I really was trying to stay out of this after having my knuckles rapped for telling the truth about another post. Probably going to get banned for this one, but quite frankly, with recent experiences on this site and my observations of the site's issues since my 2013 return, I could care less. Gimme the microphone first so I can bust like a bubble...

Reality is that the bus in this post, having averaged 5 mph, likely has moderate to severe wear on the low and second gear clutches in the transmission from mostly going back-and-forth between only those two gears for 12,000 miles. And 2,350 hrs doesn't seem like a lot, but 2,350 hours at 60 mph would be 141,000 miles by comparison. And truthfully, between two buses with those hours, one with 12,000 miles, one with 141,000 miles, I'd choose the 141,000 mile bus. Because highway miles are far easier miles than stop-and-go. A needle in a haystack when it comes to buses, but just making my point. Low miles and low hours aren't always an ideal situation.

Now, this bus may well go another 10-20 years without issue. And not to rain on OP's parade, but really, who knows? Has anyone priced a rebuild on an Allison automatic lately? Far too many people get caught up in low odometer readings, never once thinking about what low miles can truly mean. Ain't nuthin' but a bus thang, baay-beh.... Give advice, and you don't have to pay meh...

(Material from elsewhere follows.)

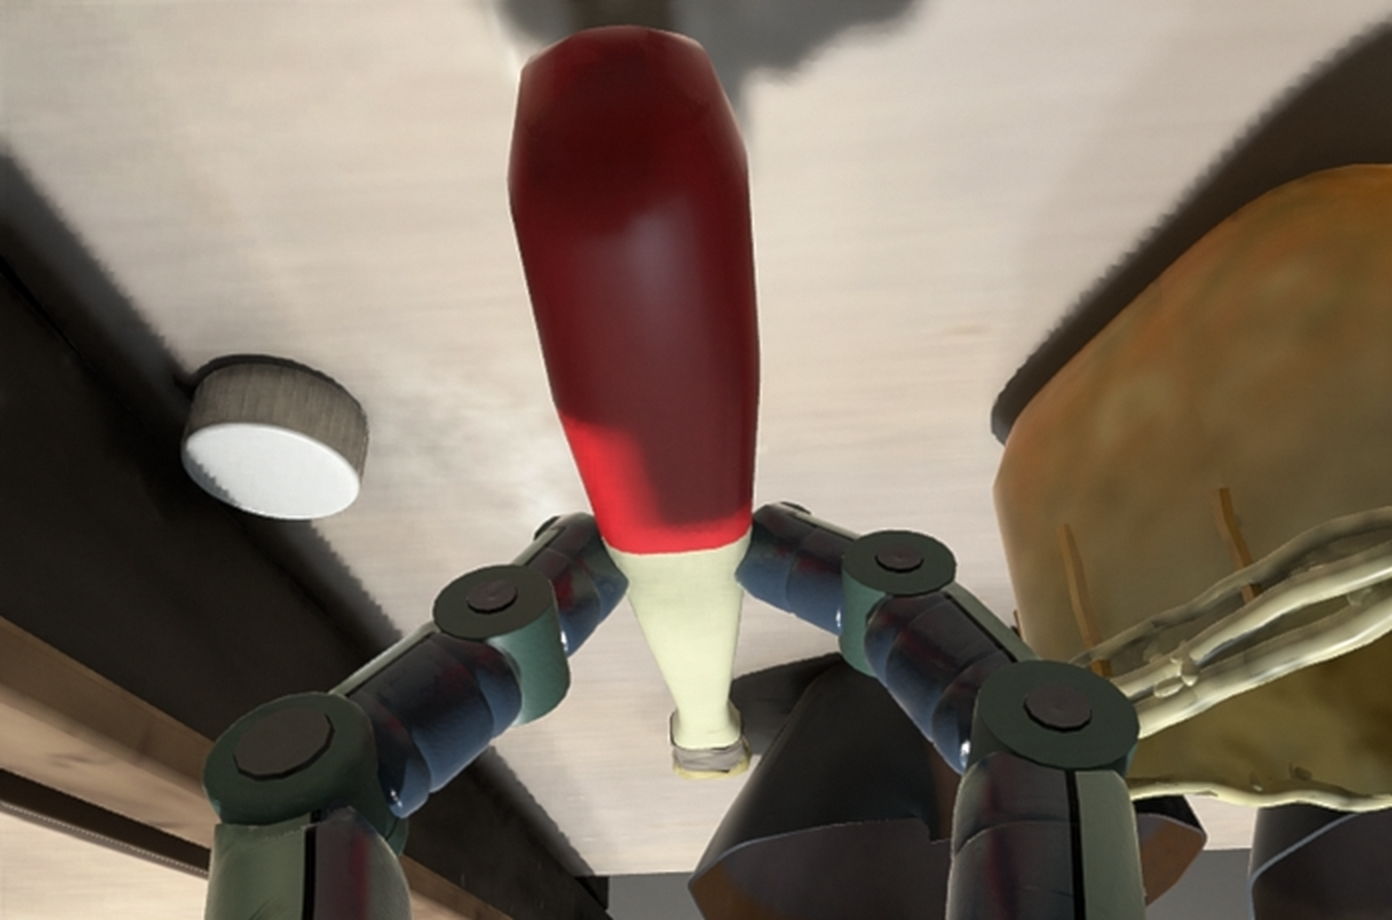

I have said before that a bus conversion will never be cheaper than an RV, but it will be BETTER in the long run if done correctly. But I don't care what anyone says, no one should be paying much over $5k for even the cream of the crop unless it's under 5 years old, under 50,000 miles AND under 5,000 hours. As in ALL THREE. You're NOT going to find that.

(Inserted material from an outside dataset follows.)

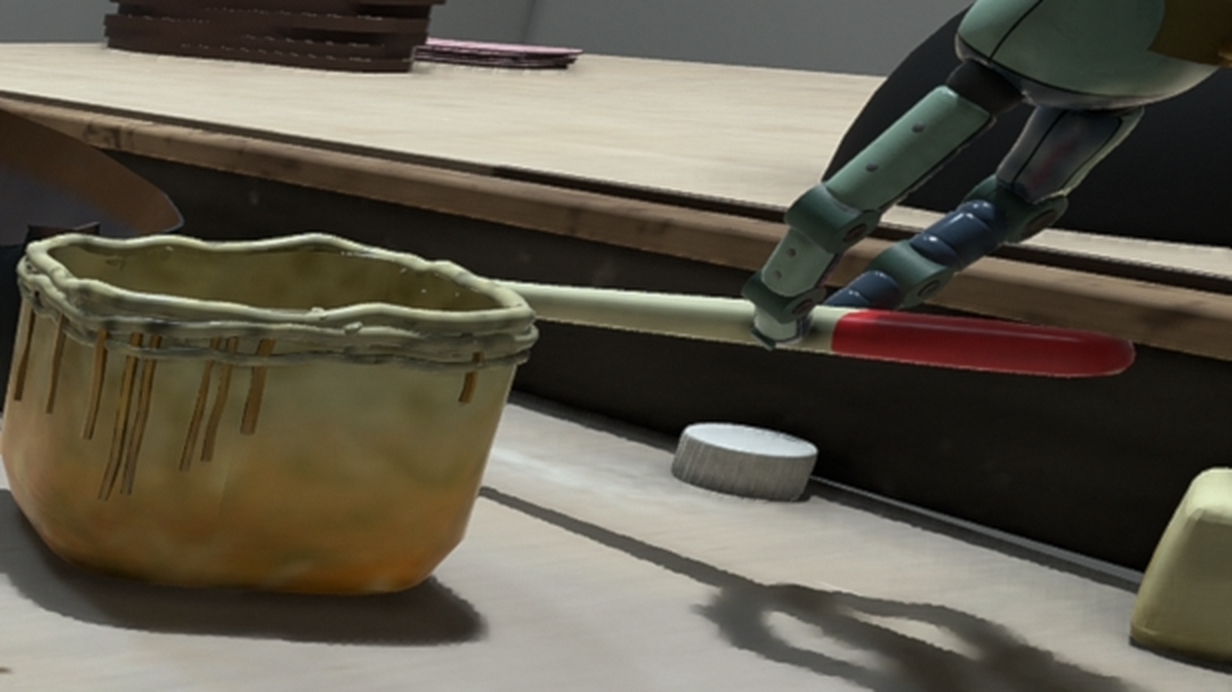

Otherwise, $10k is insane unless there is some kind of warranty. In 2006, I bought a 17-year-old 64-passenger Ford B700 Blue Bird for $900, and drove it over mountains to get it home. I found out later it had a Jasper replacement engine.

And no, I didn't happen on someone desperate to unload it, and I didn't get a smoking deal. I paid a fair price for a 17-year-old bus with unknown mileage and unknown mechanical condition. Because no matter how well it runs or drives, there are no guarantees when the next breakdown might occur. And quite frankly, if a seller is not willing to offer some kind of warranty, they have no business asking over $5k for even a unicorn bus.

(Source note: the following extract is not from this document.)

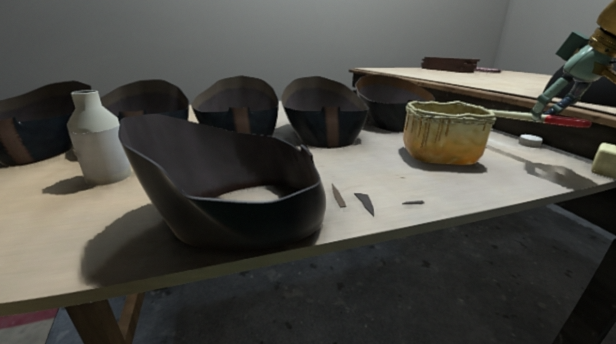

But uh, back to the lecture at hand... Folks, just because some of you are willing to spend more money for less bus, doesn't mean the bus is worth it, it just means someone is insane enough to spend that on a starting block. And I am about to offend some people (probably a LOT of people), but these are the two primary reasons that pricing on buses has gotten out of hand already...

First, the hobby has filled up in recent years with uninformed trendy hipsters fresh off a successful dot-com startup that do no research, only asking questions on Facebook groups about where to start, AFTER spending STUPID amounts of "f*ck you" money for auction-fresh 10-year old MaxxFarce boat anchors that in some cases haven't even been properly cleaned or inspected, and more often than not come with little to no service / repair history.

Who, are in turn, enabling shady flippers who place spite bids to screw end users out of a bus, which ultimately puts the good ones out of reach of most and artificially inflates pricing. No offense to anyone here who flips for actual reasonable prices, but I've met at least two flippers who quite frankly should have their a**es kicked for asking prices I would never have considered paying, that likely yield as much as 200%-500% profit, with no certification of the mechanicals unless they charged the buyer extra for it.

Warranty? Perish the thought. And I have inspected / transported a few that had obviously been driven straight to the flipper's storage lot and not even cleaned properly before being listed for two to three times what they paid, without even so much as a proper cleaning, let alone verify sound mechanical condition through fluid analysis or even minor reconditioning.

Example? On one such unit, signal lights malfunctioning, air-conditioning not working, which usually is a simple matter of charging. I bought $100 worth of R134a at an O'Reilly's and charged the system myself because I was roasting. Within 20 minutes it was blowing twice as cold as the one that was still working at pickup. The 'dealer' (Dr. Evil 'tractor beam' gesture) couldn't be bothered to spend 20 minutes and $100 to do such a simple task in the interest of improving the quality of the vehicle. So it begs the question of what else they couldn't be bothered to fix properly, if at all.

Their answer to the signal lights malfunctioning was to partially disassemble the gauge cluster and remove bulbs that indicated a problem, when all that was likely needed was a replacement turn signal switch. And who knows what other warning lights were disabled in the same manner? It's pretty obvious it was doctored when you have warning light applique inserts falling out of the cluster because they weren't reinstalled properly.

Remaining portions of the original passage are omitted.